她六哥怎麼回事,一頓飯吃完回來,下嘴唇就破了一塊,還微微腫了起來。
她用懷疑的眼神不斷上下打量陸澤誠,視線特別在他嘴唇上盯了好幾次。
「六哥,你嘴巴怎麼了?」
陸澤誠被妹妹這麼看著,完全沒有任何壓力。
甚至還好心情的對著陸沁笑了笑,朝著聶瑤瞥了一眼,一副自己領會的意思。
聶瑤想不到陸澤誠在陸沁面前也這麼厚臉皮。
她忍不住耳朵微微發紅,幸好柔順的黑髮披著,遮住了耳朵。
聶瑤在陸沁看不到的地方瞪了陸澤誠一眼,涼涼道:「你哥是吃魚的時候吃太快咬到了。」
聶瑤說的一本正經,陸沁看看她哥又看看聶瑤,最後目光落在陸澤誠臉上,半信半疑道:「真的?」
陸澤誠咳嗽了一聲,雖然想說明真相,但是聶瑤就在旁邊,他哪裡敢辯駁。
最後只能好笑的應了一聲。
聽到居然是這樣,陸沁心裡那點旖旎的幻想瞬間破滅,下一瞬就毫不留情地指著陸澤誠大笑起來,「六哥,你也太蠢了吧!吃魚都能咬到嘴!該!讓你丟下我,把瑤瑤拐跑了!」
聶瑤扶了扶額頭,快步回了自己住的房間。
佳藝上京總部,已經是晚上將近十一點,謝勝美卻拿著一疊剛剛列印的資料,拉著臉朝雲思晴的休息室走。

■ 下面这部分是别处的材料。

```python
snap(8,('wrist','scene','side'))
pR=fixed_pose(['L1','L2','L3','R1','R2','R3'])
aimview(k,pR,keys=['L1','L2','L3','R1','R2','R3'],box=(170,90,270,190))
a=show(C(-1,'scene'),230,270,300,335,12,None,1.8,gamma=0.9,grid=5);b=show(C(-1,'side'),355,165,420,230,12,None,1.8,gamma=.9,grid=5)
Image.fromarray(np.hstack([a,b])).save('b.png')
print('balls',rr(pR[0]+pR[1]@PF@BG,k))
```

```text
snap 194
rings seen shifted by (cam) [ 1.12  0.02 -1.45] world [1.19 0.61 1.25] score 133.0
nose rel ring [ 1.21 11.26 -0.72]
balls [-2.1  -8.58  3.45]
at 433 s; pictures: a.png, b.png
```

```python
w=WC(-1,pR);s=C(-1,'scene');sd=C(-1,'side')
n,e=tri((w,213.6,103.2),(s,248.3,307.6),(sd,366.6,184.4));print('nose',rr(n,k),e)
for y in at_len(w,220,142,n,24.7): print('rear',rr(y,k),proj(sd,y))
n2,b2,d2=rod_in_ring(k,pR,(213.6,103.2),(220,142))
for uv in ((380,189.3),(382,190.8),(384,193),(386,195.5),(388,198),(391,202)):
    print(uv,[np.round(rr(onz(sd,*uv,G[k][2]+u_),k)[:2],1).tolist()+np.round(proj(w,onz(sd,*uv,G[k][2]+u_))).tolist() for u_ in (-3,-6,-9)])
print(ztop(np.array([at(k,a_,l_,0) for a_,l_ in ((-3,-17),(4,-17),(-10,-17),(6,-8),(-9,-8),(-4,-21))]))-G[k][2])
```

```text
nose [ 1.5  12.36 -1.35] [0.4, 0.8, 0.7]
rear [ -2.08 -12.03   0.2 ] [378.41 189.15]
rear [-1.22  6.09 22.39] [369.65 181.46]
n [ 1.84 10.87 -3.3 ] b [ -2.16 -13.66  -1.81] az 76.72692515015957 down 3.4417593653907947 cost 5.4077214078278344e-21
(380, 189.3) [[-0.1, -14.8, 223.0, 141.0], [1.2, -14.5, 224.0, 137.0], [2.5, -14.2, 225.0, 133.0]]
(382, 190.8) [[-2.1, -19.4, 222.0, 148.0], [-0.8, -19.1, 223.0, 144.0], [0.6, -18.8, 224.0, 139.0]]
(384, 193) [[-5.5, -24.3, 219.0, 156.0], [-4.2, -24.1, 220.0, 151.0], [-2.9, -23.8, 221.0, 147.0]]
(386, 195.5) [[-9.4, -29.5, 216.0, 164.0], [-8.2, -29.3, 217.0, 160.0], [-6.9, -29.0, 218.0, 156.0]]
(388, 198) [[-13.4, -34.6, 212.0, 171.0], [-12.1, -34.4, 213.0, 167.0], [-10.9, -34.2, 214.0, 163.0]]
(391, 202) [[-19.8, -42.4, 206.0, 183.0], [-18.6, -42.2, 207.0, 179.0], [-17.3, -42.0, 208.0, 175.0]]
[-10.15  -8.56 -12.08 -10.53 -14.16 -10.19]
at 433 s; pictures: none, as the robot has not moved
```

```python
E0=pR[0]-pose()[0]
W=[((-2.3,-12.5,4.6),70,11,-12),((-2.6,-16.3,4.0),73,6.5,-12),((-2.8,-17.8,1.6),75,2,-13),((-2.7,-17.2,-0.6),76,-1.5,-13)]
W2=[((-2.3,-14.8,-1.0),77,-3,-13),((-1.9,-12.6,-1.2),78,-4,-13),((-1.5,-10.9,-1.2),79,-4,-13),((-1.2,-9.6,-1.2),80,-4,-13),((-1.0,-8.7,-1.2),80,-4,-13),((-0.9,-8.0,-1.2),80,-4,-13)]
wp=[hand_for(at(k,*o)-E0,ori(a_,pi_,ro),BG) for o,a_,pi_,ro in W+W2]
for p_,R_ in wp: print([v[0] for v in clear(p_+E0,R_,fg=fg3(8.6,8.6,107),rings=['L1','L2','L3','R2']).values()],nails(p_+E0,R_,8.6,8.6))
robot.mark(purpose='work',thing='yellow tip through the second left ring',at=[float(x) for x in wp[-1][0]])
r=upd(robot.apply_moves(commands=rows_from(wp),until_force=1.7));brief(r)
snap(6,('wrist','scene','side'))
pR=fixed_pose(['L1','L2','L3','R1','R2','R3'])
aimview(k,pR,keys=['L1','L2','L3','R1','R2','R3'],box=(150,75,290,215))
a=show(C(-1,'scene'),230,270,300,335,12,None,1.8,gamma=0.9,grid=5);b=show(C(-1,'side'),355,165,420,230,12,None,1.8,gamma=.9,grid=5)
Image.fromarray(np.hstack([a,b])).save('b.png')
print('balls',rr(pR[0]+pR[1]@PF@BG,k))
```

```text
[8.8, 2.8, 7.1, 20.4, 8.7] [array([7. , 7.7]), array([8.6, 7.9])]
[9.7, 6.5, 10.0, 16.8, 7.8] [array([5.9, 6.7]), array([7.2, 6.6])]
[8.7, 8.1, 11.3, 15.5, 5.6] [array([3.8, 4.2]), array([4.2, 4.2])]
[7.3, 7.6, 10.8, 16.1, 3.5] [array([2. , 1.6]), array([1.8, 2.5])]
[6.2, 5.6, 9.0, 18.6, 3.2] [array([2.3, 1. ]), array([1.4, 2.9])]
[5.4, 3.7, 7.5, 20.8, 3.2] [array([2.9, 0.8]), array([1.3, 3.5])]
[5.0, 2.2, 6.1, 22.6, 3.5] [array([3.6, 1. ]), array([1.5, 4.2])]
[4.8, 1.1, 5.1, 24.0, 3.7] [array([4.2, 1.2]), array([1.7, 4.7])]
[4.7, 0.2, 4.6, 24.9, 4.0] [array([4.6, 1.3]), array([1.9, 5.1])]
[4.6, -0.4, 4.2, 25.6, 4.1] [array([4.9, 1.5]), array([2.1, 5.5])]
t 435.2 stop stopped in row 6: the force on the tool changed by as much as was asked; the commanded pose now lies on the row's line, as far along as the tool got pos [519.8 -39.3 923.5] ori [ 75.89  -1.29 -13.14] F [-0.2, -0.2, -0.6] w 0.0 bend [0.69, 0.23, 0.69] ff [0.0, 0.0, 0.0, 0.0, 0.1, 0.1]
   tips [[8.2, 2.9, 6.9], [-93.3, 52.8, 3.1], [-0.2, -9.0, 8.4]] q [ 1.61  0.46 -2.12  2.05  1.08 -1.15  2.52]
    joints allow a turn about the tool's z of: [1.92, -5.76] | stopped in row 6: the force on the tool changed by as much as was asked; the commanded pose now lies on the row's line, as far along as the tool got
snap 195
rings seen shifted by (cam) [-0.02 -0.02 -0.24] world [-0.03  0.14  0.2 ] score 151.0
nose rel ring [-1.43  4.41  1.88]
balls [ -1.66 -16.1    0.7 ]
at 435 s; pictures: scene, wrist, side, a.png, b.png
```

雲思晴在潤閣被陸沁氣到了,傍晚就離開,而後就回了自己住的地方。
回去後,她倒頭就睡。
正睡的香甜,就被謝勝美一個電話叫了起來。
電話那頭,謝勝美的聲音帶著壓抑的怒氣,讓她現在就去公司,不許耽擱一分鐘!
雲思晴擁有現在的地位就是謝勝美一手捧起來的,她根本就不敢不聽謝勝美的話,當即起床,連妝都來不及化,就開車去了佳藝總部。